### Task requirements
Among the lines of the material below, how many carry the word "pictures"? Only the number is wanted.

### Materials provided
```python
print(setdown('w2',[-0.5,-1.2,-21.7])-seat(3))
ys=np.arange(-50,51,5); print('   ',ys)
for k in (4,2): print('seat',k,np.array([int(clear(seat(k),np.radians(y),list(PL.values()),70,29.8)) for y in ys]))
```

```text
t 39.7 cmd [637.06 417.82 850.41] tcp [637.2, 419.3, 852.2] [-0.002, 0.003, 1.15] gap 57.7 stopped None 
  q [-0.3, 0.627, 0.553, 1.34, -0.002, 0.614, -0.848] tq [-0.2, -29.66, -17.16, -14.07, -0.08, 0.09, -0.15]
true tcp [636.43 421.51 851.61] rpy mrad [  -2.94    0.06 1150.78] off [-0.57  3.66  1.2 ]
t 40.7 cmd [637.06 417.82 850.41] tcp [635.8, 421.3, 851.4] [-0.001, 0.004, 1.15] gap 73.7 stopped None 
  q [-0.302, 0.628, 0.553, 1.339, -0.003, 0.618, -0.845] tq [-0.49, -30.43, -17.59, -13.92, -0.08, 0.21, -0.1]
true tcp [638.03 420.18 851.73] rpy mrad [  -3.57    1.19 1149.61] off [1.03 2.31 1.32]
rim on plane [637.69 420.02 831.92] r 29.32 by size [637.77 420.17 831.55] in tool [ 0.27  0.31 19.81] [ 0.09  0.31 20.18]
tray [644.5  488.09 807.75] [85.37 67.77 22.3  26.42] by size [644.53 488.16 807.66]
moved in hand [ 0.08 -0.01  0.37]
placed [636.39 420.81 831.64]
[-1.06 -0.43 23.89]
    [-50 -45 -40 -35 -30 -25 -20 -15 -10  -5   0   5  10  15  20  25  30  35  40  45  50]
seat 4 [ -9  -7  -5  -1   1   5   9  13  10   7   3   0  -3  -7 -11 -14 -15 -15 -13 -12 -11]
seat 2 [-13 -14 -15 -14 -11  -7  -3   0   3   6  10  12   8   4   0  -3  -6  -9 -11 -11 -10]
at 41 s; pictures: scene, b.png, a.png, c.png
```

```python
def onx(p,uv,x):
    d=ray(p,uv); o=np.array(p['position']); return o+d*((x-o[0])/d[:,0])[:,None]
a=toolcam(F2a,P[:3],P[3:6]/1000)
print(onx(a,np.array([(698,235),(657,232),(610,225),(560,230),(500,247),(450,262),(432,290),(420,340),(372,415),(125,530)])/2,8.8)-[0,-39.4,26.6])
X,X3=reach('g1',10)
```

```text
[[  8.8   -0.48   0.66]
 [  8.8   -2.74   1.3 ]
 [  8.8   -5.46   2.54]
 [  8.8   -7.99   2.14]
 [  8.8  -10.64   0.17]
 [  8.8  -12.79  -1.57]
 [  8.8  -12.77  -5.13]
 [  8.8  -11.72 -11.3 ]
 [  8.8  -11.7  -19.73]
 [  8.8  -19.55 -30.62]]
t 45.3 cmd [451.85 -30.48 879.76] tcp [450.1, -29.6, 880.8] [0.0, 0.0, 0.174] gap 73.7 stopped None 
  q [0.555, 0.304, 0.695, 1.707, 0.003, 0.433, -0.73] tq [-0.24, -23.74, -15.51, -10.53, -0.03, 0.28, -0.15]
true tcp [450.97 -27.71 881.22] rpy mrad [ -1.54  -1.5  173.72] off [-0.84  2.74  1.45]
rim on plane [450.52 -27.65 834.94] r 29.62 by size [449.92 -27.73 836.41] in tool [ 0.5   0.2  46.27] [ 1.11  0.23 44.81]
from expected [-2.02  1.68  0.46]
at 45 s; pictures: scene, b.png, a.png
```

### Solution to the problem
2